By Before Big Institutions Can Buy
The universe I can’t play in has become more attractive than the universe I can play in. I have to look for elephants. It may be that the elephants are not as attractive as the mosquitoes. But that is the universe I must live in.”
– Warren Buffett, discussing the advantages of small-cap stocks
Just like the Buffett quote above states, you have an advantage buying at the small-cap level. It is one of the biggest advantages of investing in small-cap stocks and gives you the opportunity to beat institutional investors. Because mutual funds and other investment vehicles have restrictions that limit them from buying large portions of any one issuer’s outstanding shares, many funds will not be able to give the small cap a meaningful position in the fund. As small-cap investors, we can buy in early and benefit from institutional buying down the road as the company grows and larger investors are able to buy in – often providing better liquidity and pushing the valuations higher.
Lack of Coverage Creates Potential Small-Cap Bargains
In many cases, when Keystone discovers a small-cap stock, we are initially the only official research coverage on the stock and almost always the only independent analysts covering the stock. Compare this too many large-cap stocks which have hundreds of analysts analyzing and following their every move.

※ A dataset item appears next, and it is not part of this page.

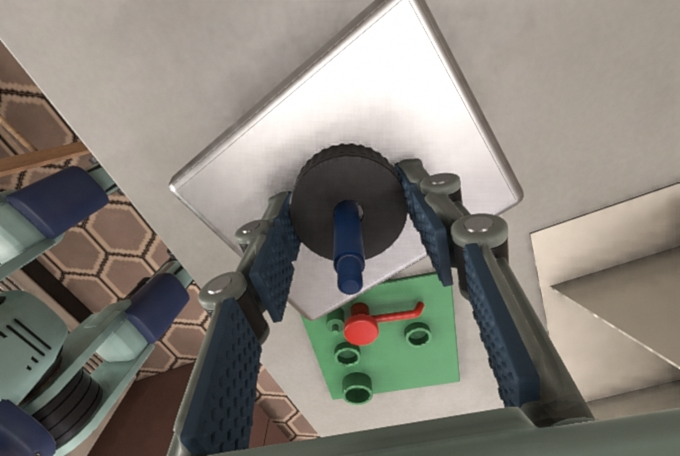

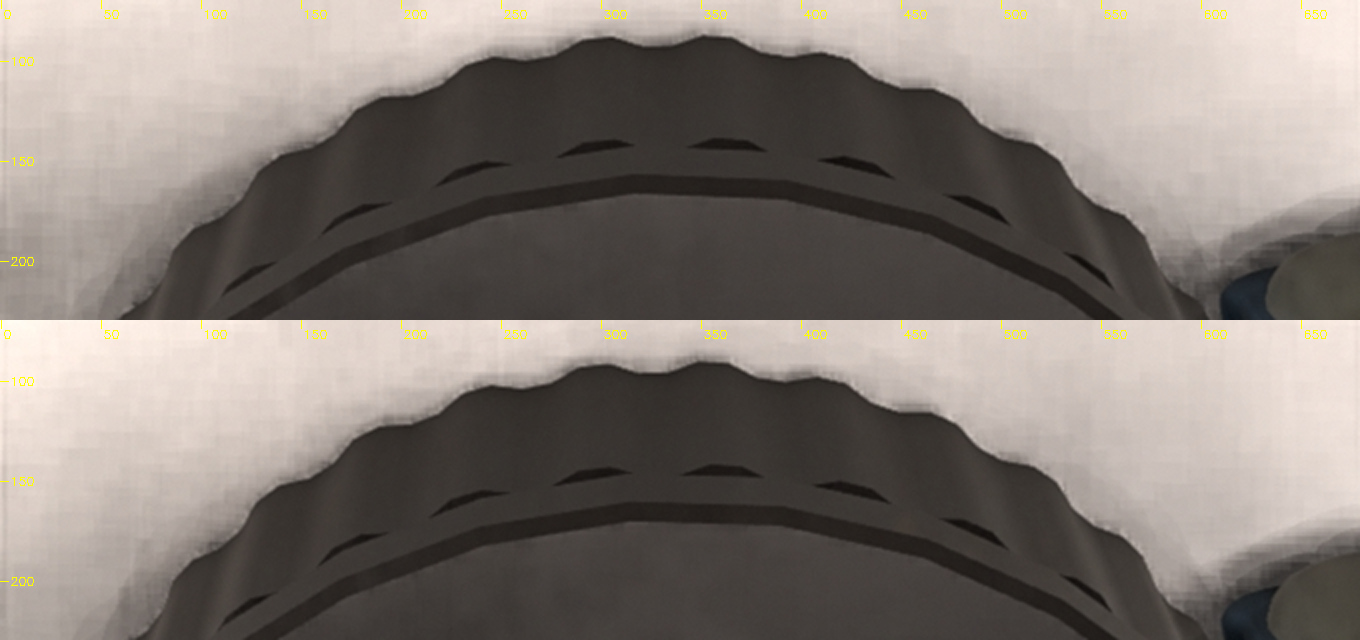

You can immediately see why the potential to find an undervalued and undiscovered gem is far more likely in the small-cap segment of the market. This is one of the primary reasons why we apply our fundamental research to this area of the market, where we can truly add value and find the best growth and value stocks for your portfolio.
Small-Cap Have Higher Growth Prospects
Due to their size alone, small caps typically have higher growth rates than larger companies. At a basic level, it is easier to double earnings of $1 million to $2 million then to double earnings of $1 billion to $2 billion. However, the market often under prices small caps relative to similar larger companies. That means investors are typically getting better value for their investment dollar with the type of small-cap companies we recommend through our research service due to their growth potential, often not fully recognized by the market because of lack of analyst coverage.
Small-Cap Volatility Creates Opportunities
To be clear, small-cap stocks are intrinsically more volatile, you also need to exercise extra care in examining their fundamentals. Small caps higher relative volatility stems from their relatively low liquidity. This means there are fewer shares available to buy or sell on the open market compared to larger companies, so small caps can move fast, even on relatively small pieces of information or news. For the savvy and well-researched investor, this can mean quick or long-term (as is most often the case) sizable gains. For those who fail to do adequate legwork, steep losses can just as easily be the result.
The financial crisis of 2008 presented generational buying opportunities and our 15 BUY (5 months following) recommendations in the wake of this crisis have made many of our client’s excellent returns. Corrections and other mini-crisis’ will continue to provide excellent opportunities for the savvy investor. The key is to have an experienced navigator constantly evaluating and identifying long-term opportunities in all market conditions with the singular goal of providing you with strong, long-term growth for your portfolio.
Investing in a selective group of individual stocks poised for rapid growth and trading at attractive valuations can deliver big gains and improve the total return for your overall investment portfolio. This is precisely what KeyStone’s Small-Cap Research Service is designed to do for you!
Our final tip is in reference to diversification – “Diversify, But Do Not Over-diversify” – Try to avoid accumulating too many stocks that operate in the same sector (or similar industries) or are dependent on the same geographies, or reside in the same risk category (cyclical, defensive, etc). Within your 8 to 12 stock Small-Cap portfolio, you will have room to diversify into a multitude of different industries and geographies. Having said this, we believe in focusing on a manageable number of great stocks rather than a shot-gun approach which sees many average investors holding 30-150 or more individual stocks in a growth stock portfolio. Avoid this strategy or just an index ETF and call it a day. You cannot beat the market if you are the market.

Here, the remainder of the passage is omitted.